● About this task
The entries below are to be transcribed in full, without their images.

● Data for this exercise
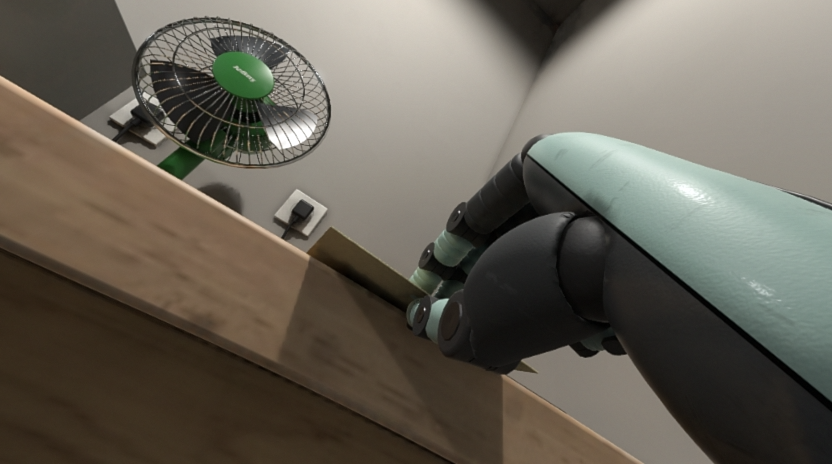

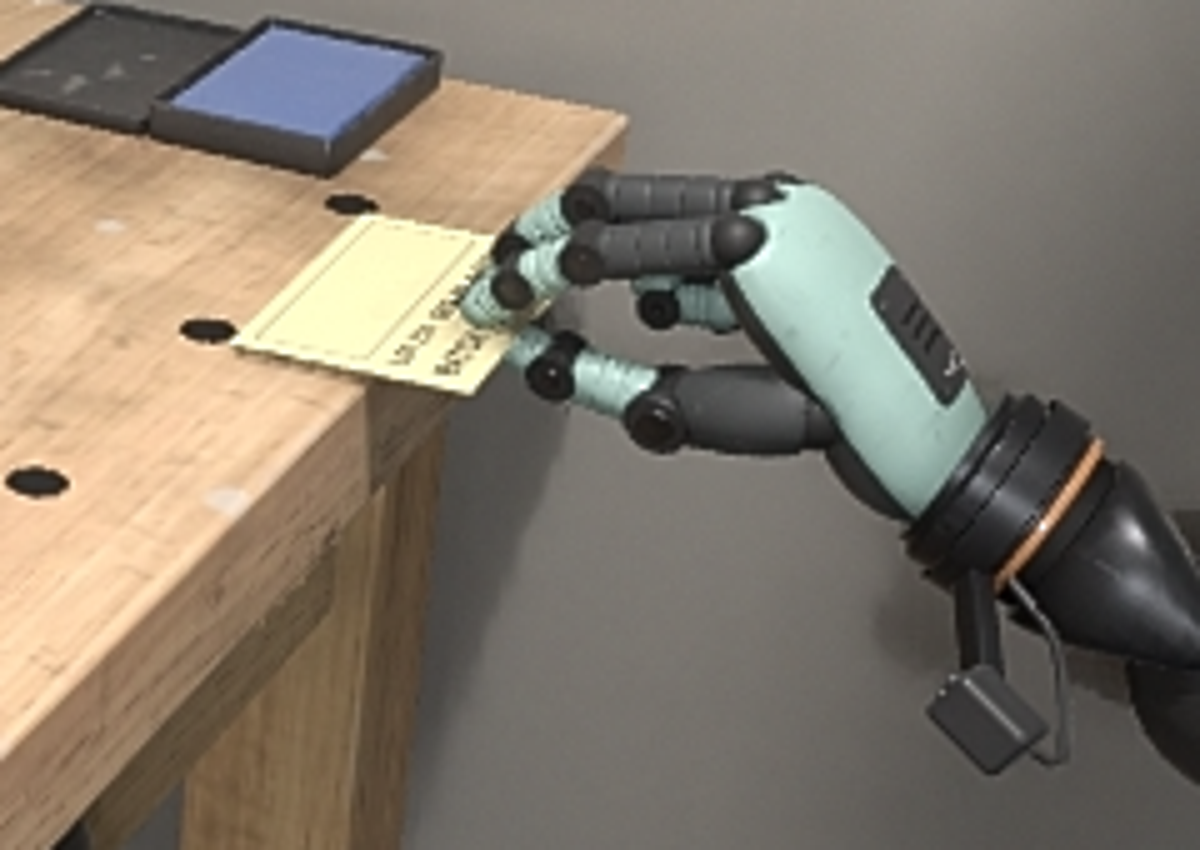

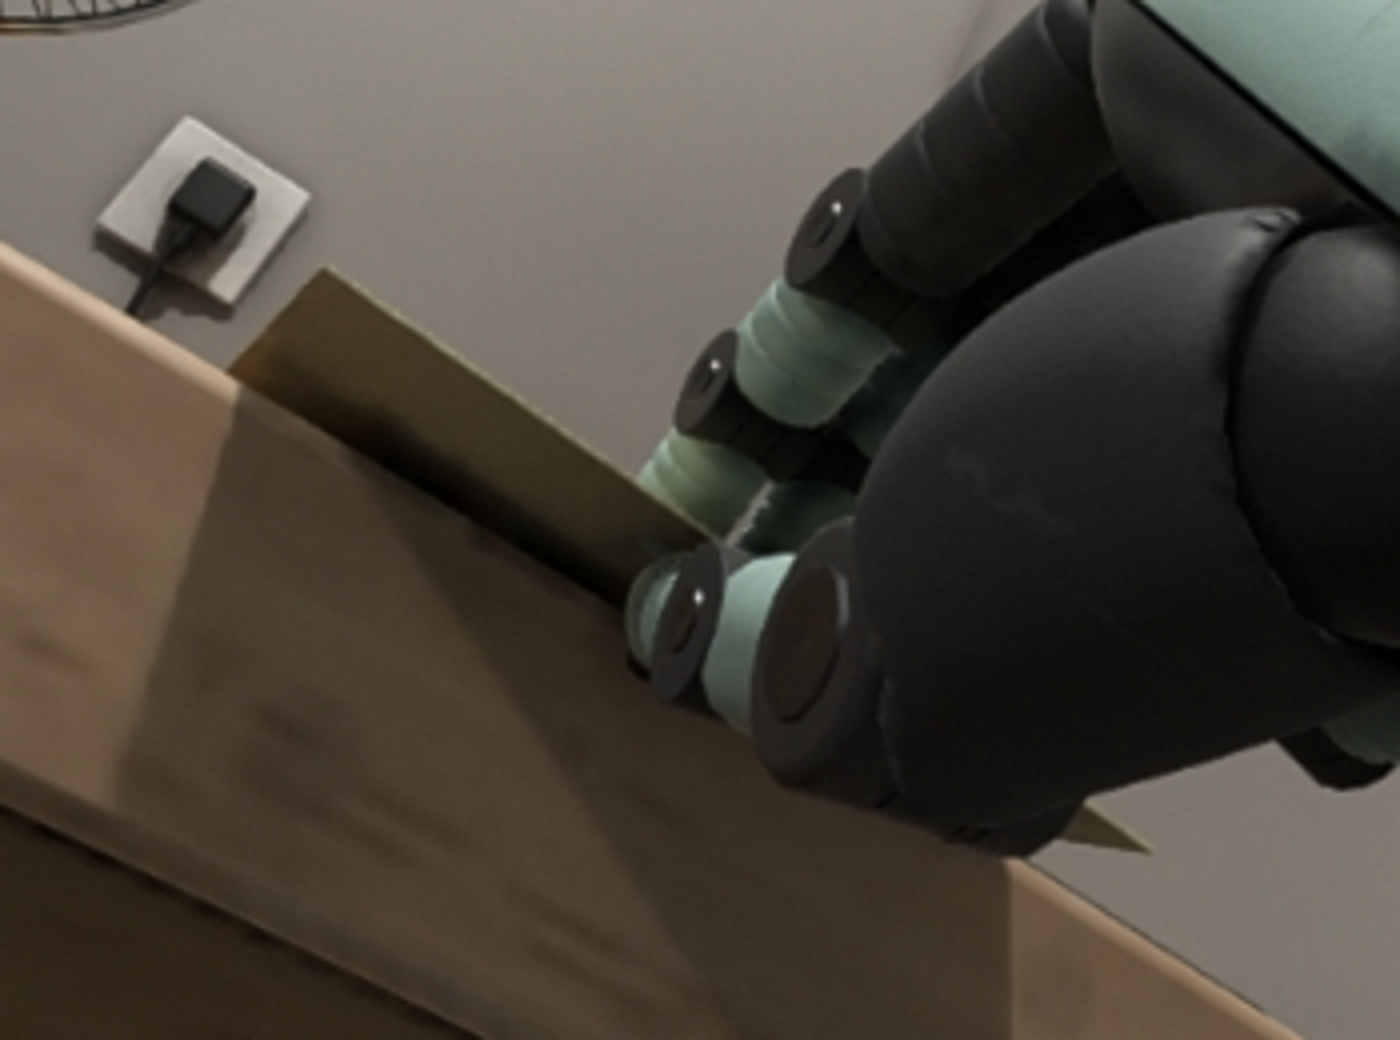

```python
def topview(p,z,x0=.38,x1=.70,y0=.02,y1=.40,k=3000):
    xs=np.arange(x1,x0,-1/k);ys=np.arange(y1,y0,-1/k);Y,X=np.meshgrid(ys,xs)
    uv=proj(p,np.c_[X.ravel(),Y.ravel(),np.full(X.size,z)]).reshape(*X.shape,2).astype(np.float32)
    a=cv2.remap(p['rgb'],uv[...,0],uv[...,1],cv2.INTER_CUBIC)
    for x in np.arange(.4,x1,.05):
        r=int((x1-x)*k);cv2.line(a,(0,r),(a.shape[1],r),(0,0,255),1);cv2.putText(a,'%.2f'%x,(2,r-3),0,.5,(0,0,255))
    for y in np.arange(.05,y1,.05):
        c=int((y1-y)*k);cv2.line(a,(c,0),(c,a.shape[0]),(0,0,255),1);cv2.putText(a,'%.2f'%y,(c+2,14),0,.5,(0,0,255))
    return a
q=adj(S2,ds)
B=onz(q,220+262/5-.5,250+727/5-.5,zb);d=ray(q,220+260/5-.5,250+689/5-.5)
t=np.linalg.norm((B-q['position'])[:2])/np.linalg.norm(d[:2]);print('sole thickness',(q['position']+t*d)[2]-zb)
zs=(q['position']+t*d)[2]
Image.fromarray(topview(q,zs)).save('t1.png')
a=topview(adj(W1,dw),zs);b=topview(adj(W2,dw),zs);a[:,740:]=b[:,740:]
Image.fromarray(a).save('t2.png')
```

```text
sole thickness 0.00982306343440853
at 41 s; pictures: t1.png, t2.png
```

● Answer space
```python
def topview(p,z,x0=.38,x1=.70,y0=.02,y1=.40,k=3000):
    xs=np.arange(x1,x0,-1/k);ys=np.arange(y1,y0,-1/k);Y,X=np.meshgrid(ys,xs)
    uv=proj(p,np.c_[X.ravel(),Y.ravel(),np.full(X.size,z)]).reshape(*X.shape,2).astype(np.float32)
    a=cv2.remap(p['rgb'],uv[...,0],uv[...,1],cv2.INTER_CUBIC)
    for x in np.arange(.4,x1,.05):
        r=int((x1-x)*k);cv2.line(a,(0,r),(a.shape[1],r),(0,0,255),1);cv2.putText(a,'%.2f'%x,(2,r-3),0,.5,(0,0,255))
    for y in np.arange(.05,y1,.05):
        c=int((y1-y)*k);cv2.line(a,(c,0),(c,a.shape[0]),(0,0,255),1);cv2.putText(a,'%.2f'%y,(c+2,14),0,.5,(0,0,255))
    return a
q=adj(S2,ds)
B=onz(q,220+262/5-.5,250+727/5-.5,zb);d=ray(q,220+260/5-.5,250+689/5-.5)
t=np.linalg.norm((B-q['position'])[:2])/np.linalg.norm(d[:2]);print('sole thickness',(q['position']+t*d)[2]-zb)
zs=(q['position']+t*d)[2]
Image.fromarray(topview(q,zs)).save('t1.png')
a=topview(adj(W1,dw),zs);b=topview(adj(W2,dw),zs);a[:,740:]=b[:,740:]
Image.fromarray(a).save('t2.png')
```

```text
sole thickness 0.00982306343440853
at 41 s; pictures: t1.png, t2.png
```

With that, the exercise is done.